Man Goes Year Without Riding In Car

adam greenfield goes a year without riding in a car 2009 in san francisco

Photo: Lea Suzuki / The San Francisco Chronicle

Adam Greenfield went all of 2009 without using a car. While he already commuted by bike to work, he thought it would be an interesting experiment to eschew cars for an entire year. He wrote about it in his blog, The Gubbins Experiment.

It seems a bit easy for a single guy living in a big city to make this kind of commitment, however, he did come along a few obstacles along the way and learned some valuable lessons.

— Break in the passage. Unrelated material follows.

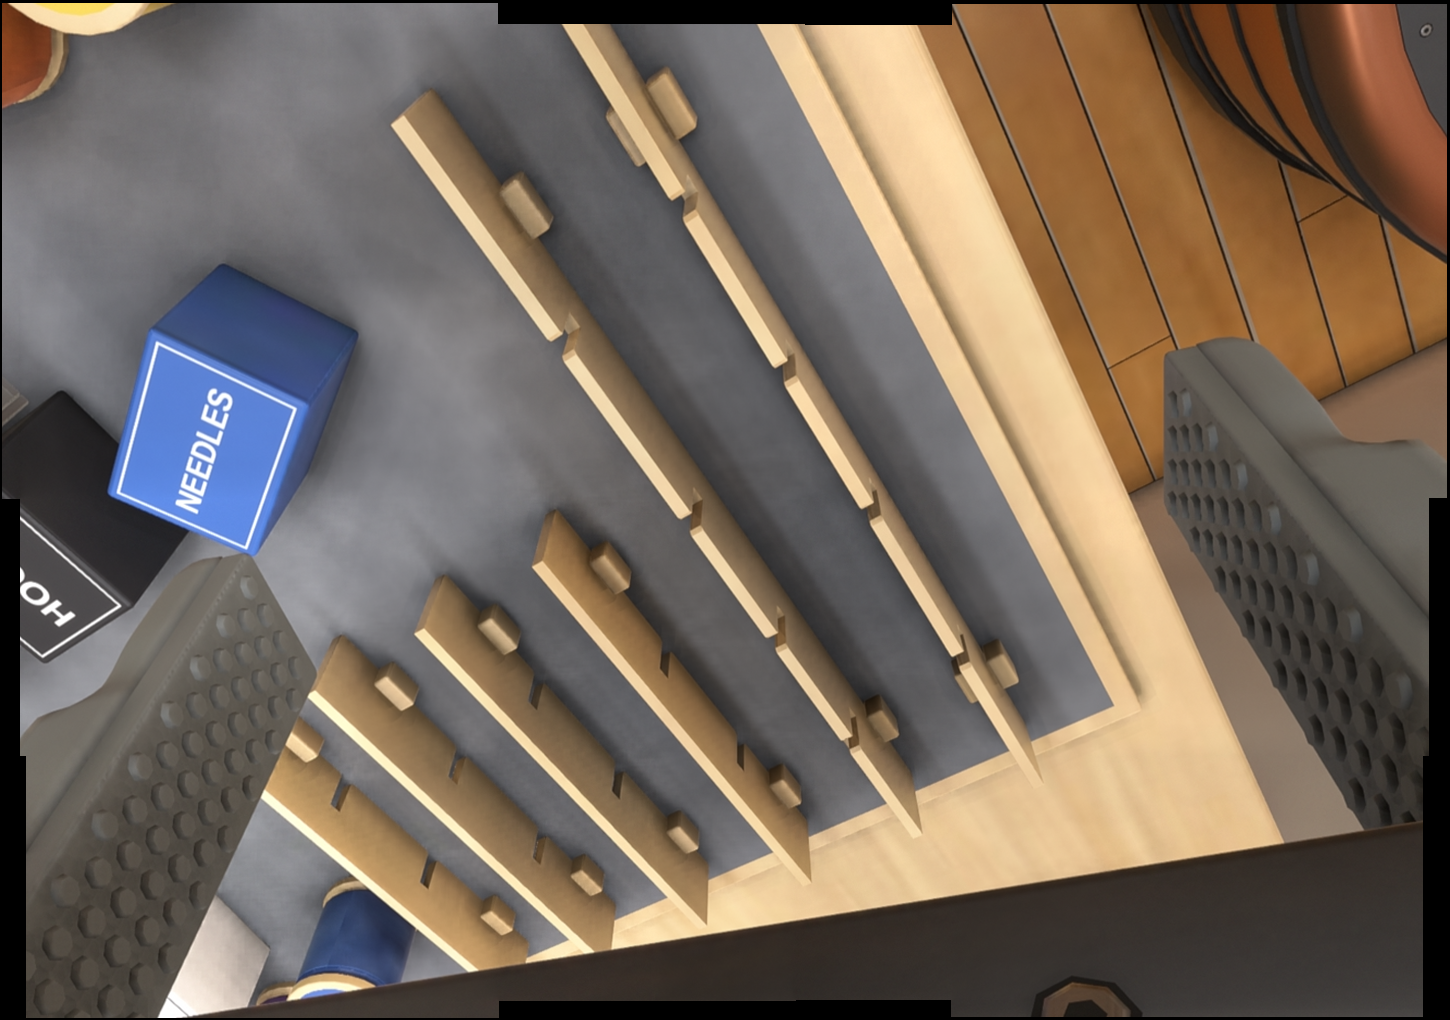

Lesson number one: When you stick your neck out, you’re almost always guaranteed to attract people who will criticize you–a lesson clearly shown in the comments section of the San Francisco Chronicle article about Adam’s experiment. The other lessons? After the break…

Something we could all ponder on for a moment as we enter the new year:

2. Setting an example is more about consciousness-raising than changing people

3. To limit yourself can be a form of freedom

4. Small is beautiful

5. It is good to do something scary

Comments

NoRacer - 01/06/10 - 1:13pm

There’s a whole “Car Free” forum over at: http://www.bikeforums.net – Some of them -may- have stayed out of a motor vehicle for a year, maybe longer!

Larry - 01/06/10 - 6:05pm

I think it’s a fairly great accomplishment, but would have been more of a challenge in other cities.
Needless to say, the great majority of people commenting on the article ran Jan 02 in The San Francisco Chronicle paint him as an English newbie to SF doing something people have been doing in that city for years and years.

Androo - 01/07/10 - 12:54pm

The sheer volume of anger from all those commenters is staggering and saddening. I honestly can’t see how you can criticize the guy – I don’t think he had some naive, over-arching mission to save the world. I think he just wanted to do it. And he did. He clearly acknowledges that it doesn’t work for everyone.

Are people that terribly threatened by things that fall outside their small range of ‘normal’ behaviour?